Buscar prêmios “mais baratos”, sem perder a relevância.

Para atender melhor o participante é essencial conhecê-lo. Ele pode não querer uma TV de última geração ou um programa de bonificação talvez não tenha um valor tão atrativo. Então, que tal oferecer vantagens seguindo uma linha mais criativa em seu programa B2B? Para isso o cliente pode trabalhar com recursos que já possui e estruturar, por exemplo, um treinamento para equipes que estejam com rendimento abaixo da meta. Outra opção é criar ações de reconhecimento. Veja o exemplo de uma corretora de seguros: uma boa premiação para o melhor corretor pode ser a sua indicação e destaque, no próprio site da empresa.

Outra dica valiosa é buscar modelos criativos, nos quais se invista pouco, mas que gere valor agregado. Como isso é possível? Pense em uma relação ganha-ganha entre organizações. De um lado, o participante do programa B2B ganha descontos em cursos de capacitação, idiomas ou em farmácias; de outro, as empresas parceiras têm a chance de ampliar o acesso aos clientes finais.

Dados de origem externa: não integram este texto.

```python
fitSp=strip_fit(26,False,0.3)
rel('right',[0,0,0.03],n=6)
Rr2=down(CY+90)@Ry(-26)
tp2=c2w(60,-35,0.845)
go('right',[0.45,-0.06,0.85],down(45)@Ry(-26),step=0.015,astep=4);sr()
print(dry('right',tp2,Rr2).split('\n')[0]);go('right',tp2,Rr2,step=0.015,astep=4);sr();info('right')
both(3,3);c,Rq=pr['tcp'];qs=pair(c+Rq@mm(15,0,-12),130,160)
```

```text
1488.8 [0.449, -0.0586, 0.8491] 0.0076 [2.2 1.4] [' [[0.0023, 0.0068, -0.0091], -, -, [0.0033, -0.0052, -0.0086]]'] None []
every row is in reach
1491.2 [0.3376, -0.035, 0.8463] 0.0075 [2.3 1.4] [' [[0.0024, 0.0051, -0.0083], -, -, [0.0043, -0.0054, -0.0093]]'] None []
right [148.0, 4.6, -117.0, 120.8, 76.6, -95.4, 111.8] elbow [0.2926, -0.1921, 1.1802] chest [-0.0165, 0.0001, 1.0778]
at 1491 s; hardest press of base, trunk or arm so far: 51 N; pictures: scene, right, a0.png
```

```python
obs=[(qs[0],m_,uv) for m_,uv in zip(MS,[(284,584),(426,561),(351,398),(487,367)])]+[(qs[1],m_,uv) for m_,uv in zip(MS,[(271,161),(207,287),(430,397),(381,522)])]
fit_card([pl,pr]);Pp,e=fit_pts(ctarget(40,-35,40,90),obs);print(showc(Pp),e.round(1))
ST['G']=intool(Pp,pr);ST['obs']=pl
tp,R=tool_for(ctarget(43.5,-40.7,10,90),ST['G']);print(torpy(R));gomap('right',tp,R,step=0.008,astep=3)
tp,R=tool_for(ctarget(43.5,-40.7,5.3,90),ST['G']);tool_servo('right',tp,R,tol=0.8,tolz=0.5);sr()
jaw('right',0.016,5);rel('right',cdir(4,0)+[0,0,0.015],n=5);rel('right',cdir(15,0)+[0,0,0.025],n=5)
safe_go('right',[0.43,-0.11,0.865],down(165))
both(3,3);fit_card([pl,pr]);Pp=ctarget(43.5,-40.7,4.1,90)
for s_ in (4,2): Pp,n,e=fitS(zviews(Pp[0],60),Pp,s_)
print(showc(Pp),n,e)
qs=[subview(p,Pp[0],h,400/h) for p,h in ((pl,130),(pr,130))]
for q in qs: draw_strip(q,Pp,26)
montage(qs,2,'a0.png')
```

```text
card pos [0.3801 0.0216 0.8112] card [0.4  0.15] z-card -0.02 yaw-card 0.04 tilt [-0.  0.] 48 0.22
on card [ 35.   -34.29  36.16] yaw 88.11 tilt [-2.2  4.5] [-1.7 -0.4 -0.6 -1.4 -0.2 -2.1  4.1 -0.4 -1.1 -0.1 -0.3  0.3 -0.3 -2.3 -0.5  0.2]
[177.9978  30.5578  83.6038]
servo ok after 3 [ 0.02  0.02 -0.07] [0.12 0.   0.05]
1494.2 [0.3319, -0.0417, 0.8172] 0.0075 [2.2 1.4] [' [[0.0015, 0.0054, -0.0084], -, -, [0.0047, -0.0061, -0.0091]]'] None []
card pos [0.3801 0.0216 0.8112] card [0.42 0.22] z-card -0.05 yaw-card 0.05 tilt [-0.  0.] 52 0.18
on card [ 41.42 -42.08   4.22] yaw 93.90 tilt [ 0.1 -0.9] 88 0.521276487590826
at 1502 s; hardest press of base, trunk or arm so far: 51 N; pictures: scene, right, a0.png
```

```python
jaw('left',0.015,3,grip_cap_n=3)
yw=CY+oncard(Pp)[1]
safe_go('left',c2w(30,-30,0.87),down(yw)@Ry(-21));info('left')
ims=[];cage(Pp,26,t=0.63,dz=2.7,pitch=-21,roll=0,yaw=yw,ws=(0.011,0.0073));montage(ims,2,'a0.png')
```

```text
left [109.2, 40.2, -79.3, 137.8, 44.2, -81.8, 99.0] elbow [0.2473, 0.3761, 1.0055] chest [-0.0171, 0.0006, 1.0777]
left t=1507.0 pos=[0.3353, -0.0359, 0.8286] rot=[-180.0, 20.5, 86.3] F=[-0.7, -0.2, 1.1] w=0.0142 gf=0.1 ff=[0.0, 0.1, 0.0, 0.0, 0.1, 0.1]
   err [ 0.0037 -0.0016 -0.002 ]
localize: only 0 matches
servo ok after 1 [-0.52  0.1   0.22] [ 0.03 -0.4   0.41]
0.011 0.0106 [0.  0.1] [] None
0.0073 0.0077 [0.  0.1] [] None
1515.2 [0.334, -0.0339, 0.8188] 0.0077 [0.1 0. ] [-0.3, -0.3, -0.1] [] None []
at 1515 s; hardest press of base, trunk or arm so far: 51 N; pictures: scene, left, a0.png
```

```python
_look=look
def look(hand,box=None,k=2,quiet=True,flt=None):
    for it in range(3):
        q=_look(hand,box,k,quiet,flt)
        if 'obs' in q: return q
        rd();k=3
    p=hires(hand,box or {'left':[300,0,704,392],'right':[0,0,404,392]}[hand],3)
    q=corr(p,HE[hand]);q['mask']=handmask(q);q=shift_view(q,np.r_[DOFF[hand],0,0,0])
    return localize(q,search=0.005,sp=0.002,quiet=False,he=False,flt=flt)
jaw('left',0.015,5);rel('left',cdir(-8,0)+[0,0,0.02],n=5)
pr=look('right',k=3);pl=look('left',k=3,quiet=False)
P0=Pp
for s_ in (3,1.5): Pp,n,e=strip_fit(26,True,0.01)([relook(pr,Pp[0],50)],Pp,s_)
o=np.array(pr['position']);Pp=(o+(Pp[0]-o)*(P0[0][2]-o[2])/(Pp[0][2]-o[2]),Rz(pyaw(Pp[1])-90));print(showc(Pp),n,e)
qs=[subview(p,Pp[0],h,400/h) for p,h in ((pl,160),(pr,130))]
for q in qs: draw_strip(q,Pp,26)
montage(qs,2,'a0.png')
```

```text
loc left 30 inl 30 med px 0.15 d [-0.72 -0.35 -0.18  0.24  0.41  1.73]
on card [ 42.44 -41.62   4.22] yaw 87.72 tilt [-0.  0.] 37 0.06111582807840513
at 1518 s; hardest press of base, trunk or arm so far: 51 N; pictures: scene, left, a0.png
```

Buscar parceiros para dividir custos

Adotar modelos cooperados é uma boa ideia para ajudar o cliente a buscar recursos e colocar o programa B2B em prática. Como está a verba de marketing da empresa? O que pode ser realocado ou dividido entre os canais de distribuição? Um exemplo de cooperação é contar com o apoio das revendas ou do PDV. Se cada um apoiar financeiramente o programa, é possível diluir consideravelmente os custos, além de aproximar ainda mais os canais aos objetivos da empresa.